Traduzi e adaptei texto original de Slawomir P. Dobrzanski.

*Vladimir Samoylovych Horowitz nasceu em 01 de outubro de 1903, na Ucrânia, filho de Sophie e Simeon Horowitz. Aos seis anos, começou a estudar piano com a mãe.

*Frequentou o Conservatório de Kiev, onde foi aluno de Sergei Tarnovsky, Vladimir Puchalsky, e Felix Blumenfeld.

*A carreira solo começou na União Soviética, onde rapidamente ganhou fama como intérprete de técnica extraordinária.

Foi autorizado a deixar a Rússia em 1925 como parte de uma missão para propagar a cultura soviética no exterior, mas não retornou.

*Depois da turnê de 1926 (Berlim, Hamburgo, Paris, Roma e Londres), Horowitz estabeleceu-se em Paris.

*Muitos eram os rumores sobre sua “excentricidade”: visitas a bares de marinheiros em cidades portuárias e fascinação por roupas extravagantes de preferência cor-de-rosa e uso de maquiagem.
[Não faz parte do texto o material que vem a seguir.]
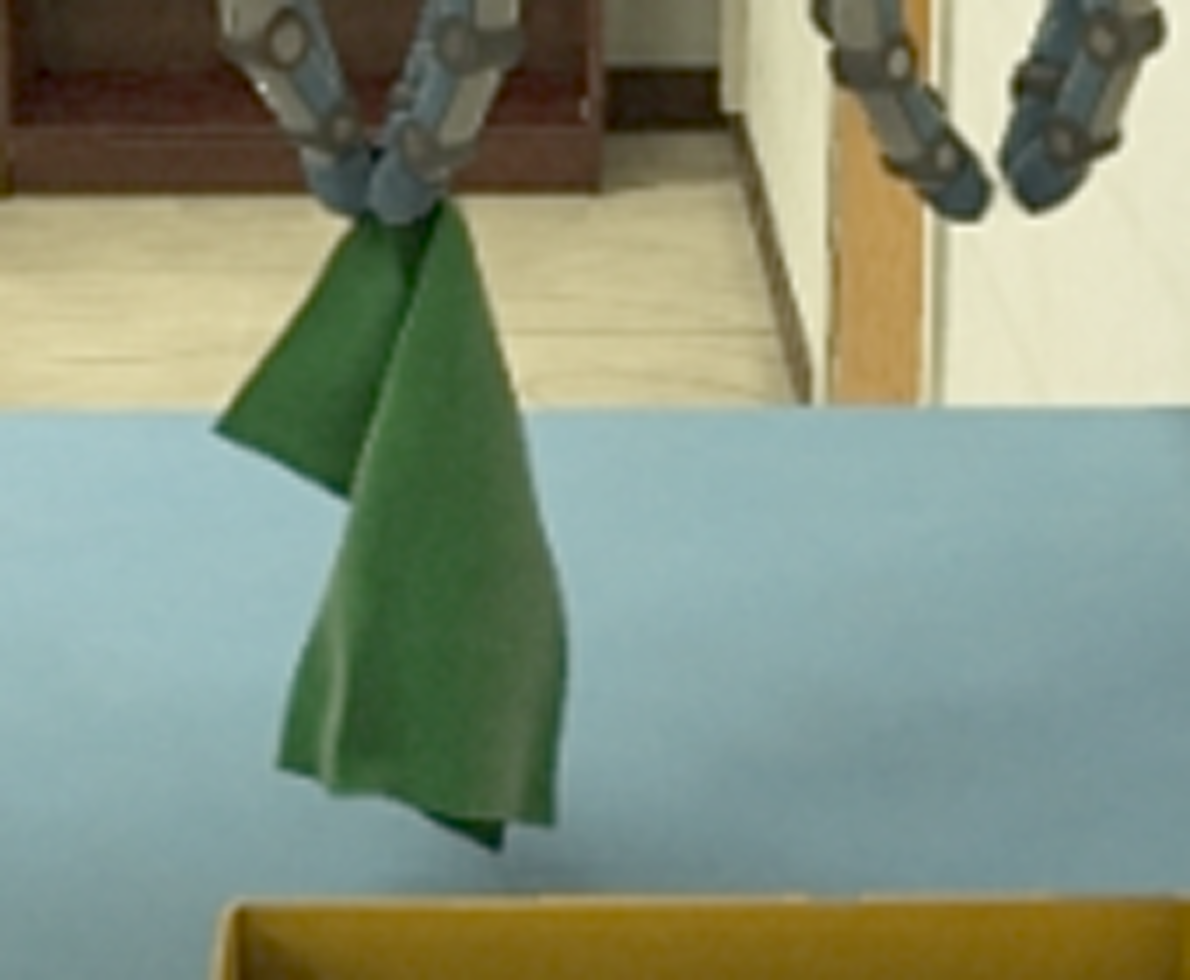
*Em Berlim, contratou um jovem assistente pessoal alemão e a relação que durou seis anos – talvez não tenha sido simplesmente profissional.

*Em 1933, Horowitz realizou pela primeira vez uma turnê com o lendário regente Arturo Toscanini. Esta relação artística levou-o ao casamento com a filha de Toscanini, Wanda, em dezembro do mesmo ano.

*Os motivos para a decisão de Horowitz se casar permanecem obscuros. Seus amigos davam um mês para o casamento terminar, assim como o futuro sogro. A razão para tal ceticismo generalizado era o forte interesse sexual de Horowitz por homens.

*No entanto, a união parecia feliz. Wanda cuidava de todos os assuntos de seu marido.
*Em outubro de 1934, nasceu a filha Sonia Toscanini-Horowitz (que morreu em 1975,de uma overdose de soníferos.)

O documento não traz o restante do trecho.